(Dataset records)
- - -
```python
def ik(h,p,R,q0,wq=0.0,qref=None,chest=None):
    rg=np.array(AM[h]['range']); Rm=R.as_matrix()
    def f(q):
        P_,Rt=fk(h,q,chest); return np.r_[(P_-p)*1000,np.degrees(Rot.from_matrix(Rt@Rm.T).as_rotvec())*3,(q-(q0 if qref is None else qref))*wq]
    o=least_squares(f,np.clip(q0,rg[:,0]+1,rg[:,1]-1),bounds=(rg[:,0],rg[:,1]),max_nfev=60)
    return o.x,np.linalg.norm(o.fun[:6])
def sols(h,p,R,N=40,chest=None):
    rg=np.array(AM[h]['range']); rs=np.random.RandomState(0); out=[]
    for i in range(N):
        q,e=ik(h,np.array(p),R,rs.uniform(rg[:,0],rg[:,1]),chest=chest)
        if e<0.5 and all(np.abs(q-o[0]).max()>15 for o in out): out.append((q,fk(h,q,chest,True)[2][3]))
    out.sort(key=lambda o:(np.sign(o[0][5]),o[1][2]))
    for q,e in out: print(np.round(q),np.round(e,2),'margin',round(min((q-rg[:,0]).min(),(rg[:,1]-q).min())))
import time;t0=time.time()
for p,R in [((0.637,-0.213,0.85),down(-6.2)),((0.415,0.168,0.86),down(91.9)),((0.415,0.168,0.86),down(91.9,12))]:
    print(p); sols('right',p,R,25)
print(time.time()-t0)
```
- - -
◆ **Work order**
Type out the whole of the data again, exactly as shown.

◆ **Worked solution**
```python
def ik(h,p,R,q0,wq=0.0,qref=None,chest=None):
    rg=np.array(AM[h]['range']); Rm=R.as_matrix()
    def f(q):
        P_,Rt=fk(h,q,chest); return np.r_[(P_-p)*1000,np.degrees(Rot.from_matrix(Rt@Rm.T).as_rotvec())*3,(q-(q0 if qref is None else qref))*wq]
    o=least_squares(f,np.clip(q0,rg[:,0]+1,rg[:,1]-1),bounds=(rg[:,0],rg[:,1]),max_nfev=60)
    return o.x,np.linalg.norm(o.fun[:6])
def sols(h,p,R,N=40,chest=None):
    rg=np.array(AM[h]['range']); rs=np.random.RandomState(0); out=[]
    for i in range(N):
        q,e=ik(h,np.array(p),R,rs.uniform(rg[:,0],rg[:,1]),chest=chest)
        if e<0.5 and all(np.abs(q-o[0]).max()>15 for o in out): out.append((q,fk(h,q,chest,True)[2][3]))
    out.sort(key=lambda o:(np.sign(o[0][5]),o[1][2]))
    for q,e in out: print(np.round(q),np.round(e,2),'margin',round(min((q-rg[:,0]).min(),(rg[:,1]-q).min())))
import time;t0=time.time()
for p,R in [((0.637,-0.213,0.85),down(-6.2)),((0.415,0.168,0.86),down(91.9)),((0.415,0.168,0.86),down(91.9,12))]:
    print(p); sols('right',p,R,25)
print(time.time()-t0)
```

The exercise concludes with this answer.